For Christmas last year, I asked my husband for a new floor in the upstairs bathroom. It was beyond awful and replacing it should have been done long ago. I must add here that this bathroom is LARGE—100 square feet. This would not be just a job for a few little tiles.
To begin the job, we asked a friend with a LOT of construction experience to come over and give us his opinion. After he arrived, Construction Friend and hubby went into the bathroom. When Construction Friend left, the floor was ripped up—and the SUB floor, and the walls around the tub, and the wainscoting (1970′s ugly paneling), and the built-in cabinets, and the toilet, and the mirrors, and the wallpaper. It was basically gutted—exposed wall studs and floor joists! The tub was still in place, but that was ALL. Needless to say, I was a little overwhelmed. My husband is not a DIY kind of guy and I have no experience with bathroom remodeling.
Well, it’s rolling up to one year later now and we’re ALMOST finished with the bathroom. We have learned sooo much—a lot of it by doing things wrong. We now know how to measure for tile correctly—including the spacers. We also know how to use the wet saw, re-set the toilet, re-texture a wall, install light fixtures, and that granite is VERY heavy.
I’ve had grout dust, paint dust (sanding walls), grout, primer, paint and joint compound in my hair, in my eyes, under my fingernails and up my nose. My back and head have both had frequent aches.
All the members of our family have spent time helping with the ripping out, measuring, re-measuring, grouting, tile setting, holding spacers for tile setters, etc. We’ve laughed, cried, kicked walls, and learned some bad words in various languages. We also talked a LOT.
Now the bathroom is GORGEOUS!!! We even had enough granite left over that it inspired us to replace the kitchen counters. We had enough tile left over that it inspired us to re-tile the downstairs shower and put in a new floor (ha!ha! we’ve come full circle back to the idea of a bathroom floor). Seriously, when people visit our home now I want to take them upstairs to see our bathroom. It’s so pretty, so functional, I’ve worked so hard there—-surely they want to see it!
So there is the “Remodeling Our Bathroom” part of the story. If I’d known how hard, time-consuming and expensive it would be I’m not sure I would have done it. But if I’d seen how beautifully it turned out, I would have done it five years earlier.
Now for the second part of the title, “Brains”. Well, our experience remodeling the bathroom is much like the experience of brain stimulation in order to improve function.

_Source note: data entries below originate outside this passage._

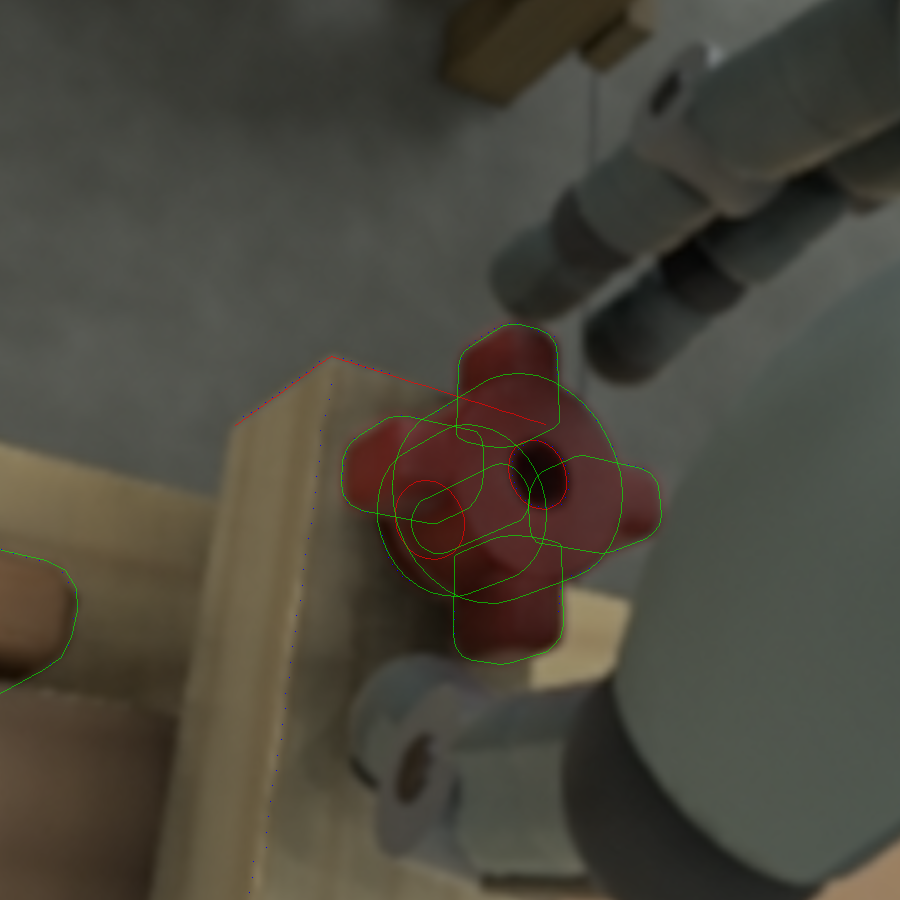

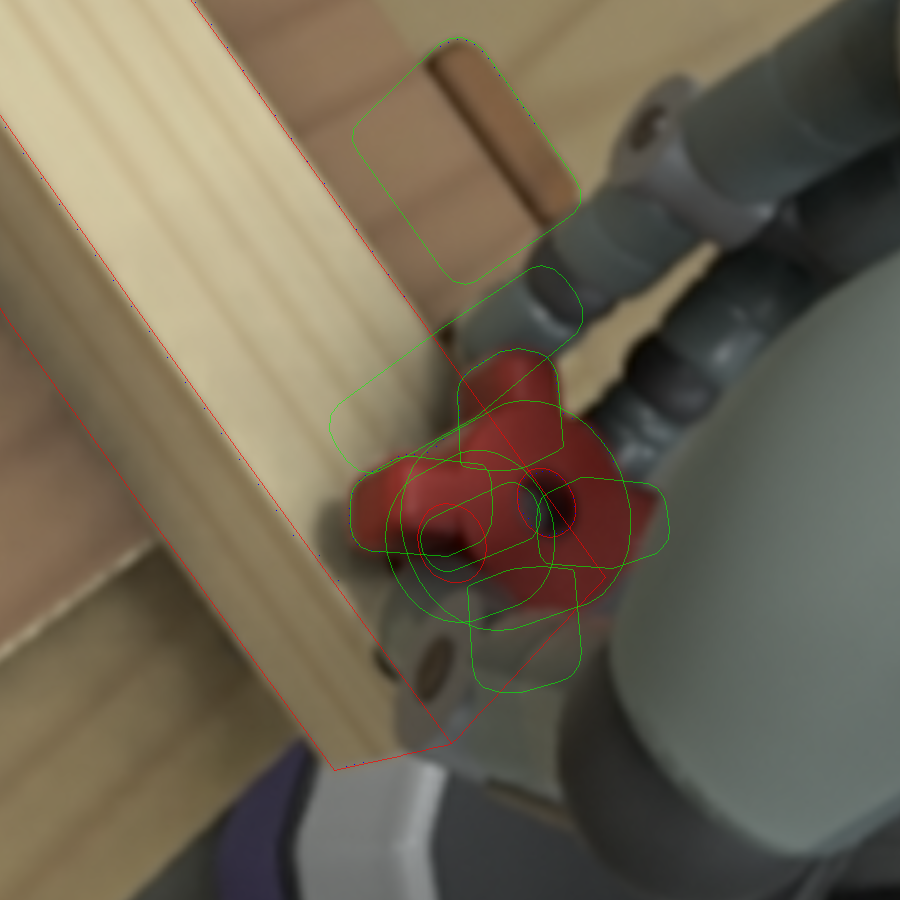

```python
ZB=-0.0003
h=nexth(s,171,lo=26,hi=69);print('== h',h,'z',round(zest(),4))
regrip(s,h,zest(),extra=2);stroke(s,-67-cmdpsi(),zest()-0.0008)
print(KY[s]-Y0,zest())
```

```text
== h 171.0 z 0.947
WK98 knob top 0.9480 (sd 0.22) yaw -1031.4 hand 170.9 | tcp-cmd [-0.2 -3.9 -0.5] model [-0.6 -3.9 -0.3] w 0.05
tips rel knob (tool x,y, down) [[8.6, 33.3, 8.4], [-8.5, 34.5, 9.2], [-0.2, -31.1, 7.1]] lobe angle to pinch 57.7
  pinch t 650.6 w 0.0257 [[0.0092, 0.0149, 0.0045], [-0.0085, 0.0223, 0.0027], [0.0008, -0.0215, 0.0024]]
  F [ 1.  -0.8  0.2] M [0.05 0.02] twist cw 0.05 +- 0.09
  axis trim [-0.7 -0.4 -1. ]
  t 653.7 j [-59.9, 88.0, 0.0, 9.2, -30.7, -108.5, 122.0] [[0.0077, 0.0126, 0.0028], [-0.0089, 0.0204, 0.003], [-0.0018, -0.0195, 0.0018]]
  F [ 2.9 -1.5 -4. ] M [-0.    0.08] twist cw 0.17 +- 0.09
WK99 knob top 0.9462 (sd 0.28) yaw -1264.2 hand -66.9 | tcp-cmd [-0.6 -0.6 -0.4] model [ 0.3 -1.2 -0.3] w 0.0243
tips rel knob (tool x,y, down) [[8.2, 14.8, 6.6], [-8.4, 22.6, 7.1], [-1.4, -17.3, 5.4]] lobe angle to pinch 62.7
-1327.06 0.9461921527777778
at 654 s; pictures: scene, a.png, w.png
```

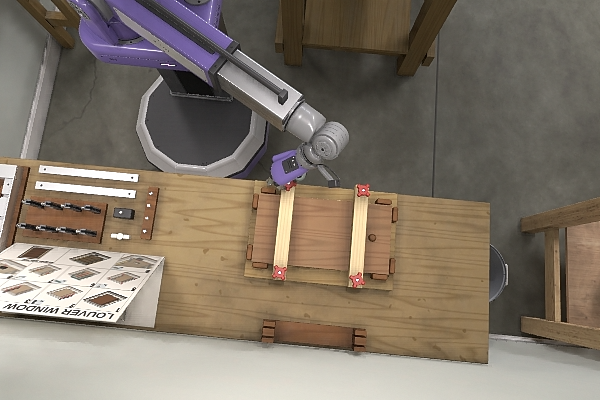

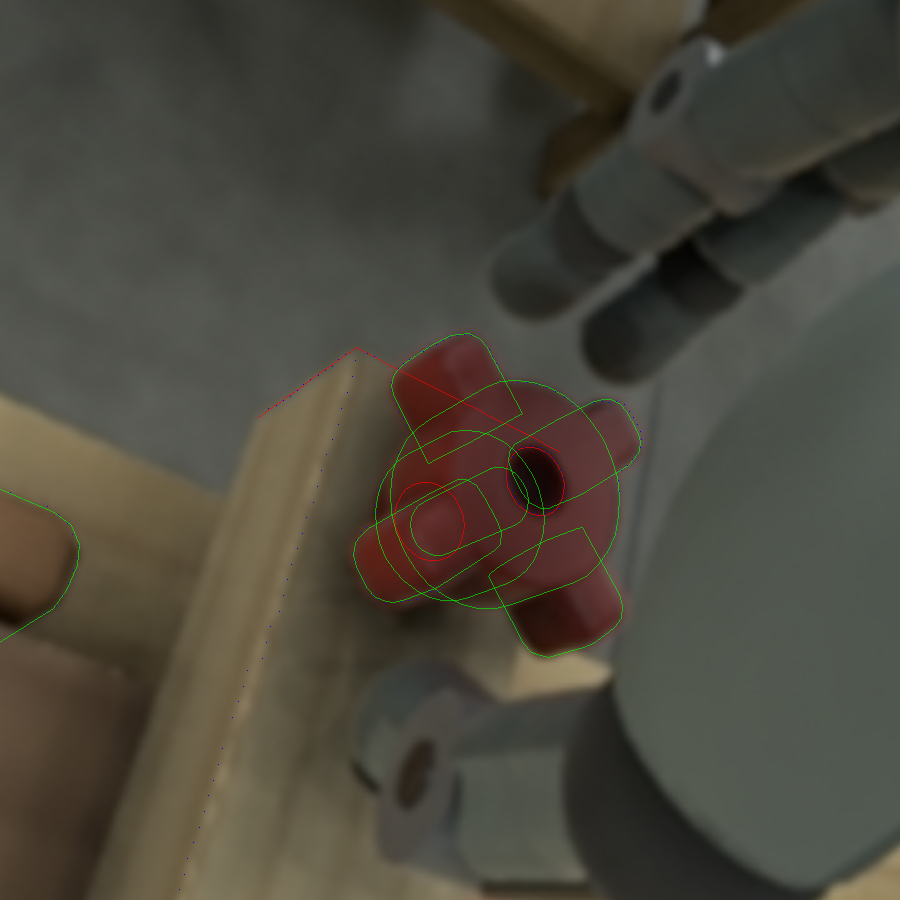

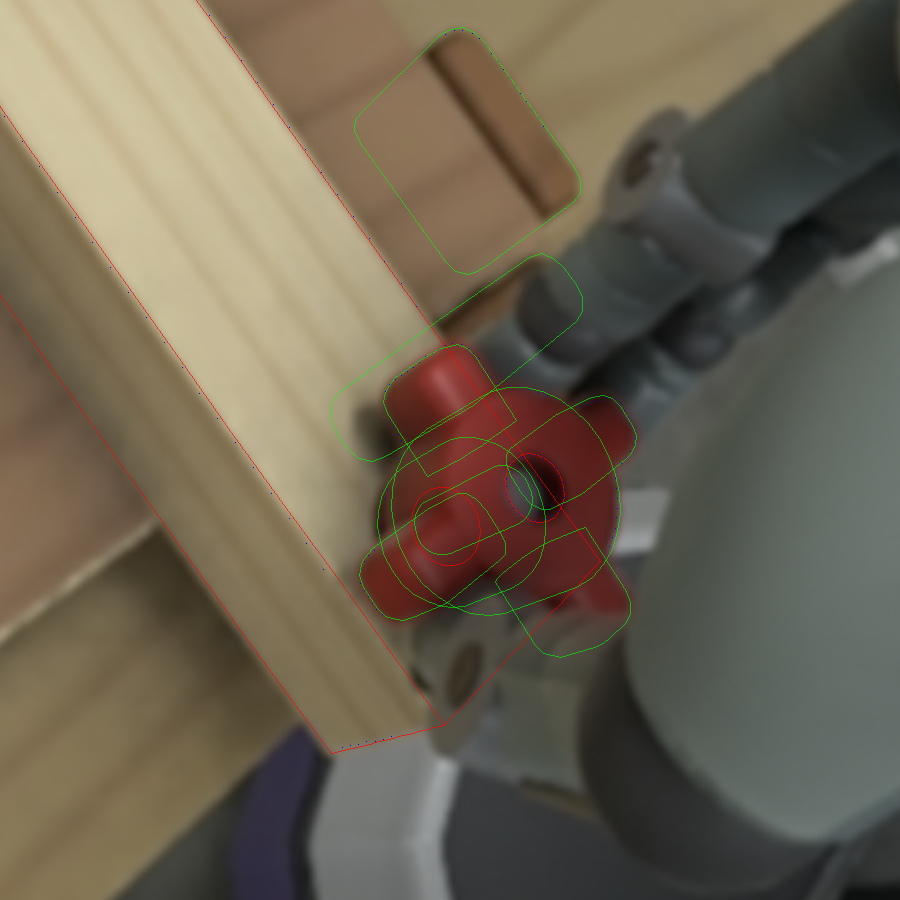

Just like inviting our Construction Friend over to guide us, it is a VERY good idea to consult a Neurodevelopmental Specialist to help you evaluate where you are and guide you on where to go next and how to get there. Please note that Construction Friend gave us guidance and expertise and even loaned us tools, but WE had to do the work. In much the same way, I’ll give you guidance and expertise and even some tools, but the work of growing and organizing your child’s brain is yours—gloriously yours.
Just like my feeling of being overwhelmed when I saw just exactly how much work needed to be done, many mothers feel overwhelmed when they learn just what a program for their child may entail. But because of his experience, Construction Friend knew we could it if we would just take one step at a time. I know YOU can do it if you’ll just take one step at a time and work patiently and consistently.
Just like my experience with the remodel, I learned setting tile, texturing walls, priming walls, installing new light fixtures, and grouting are not really that difficult. They take some planning and work, but are do-able with patience. In the same vein—creeping, crawling, teaching sound location, stimulating the sense of smell, stimulating the sense of touch and others—are not that hard. They take some planning and work, but are very do-able with patience.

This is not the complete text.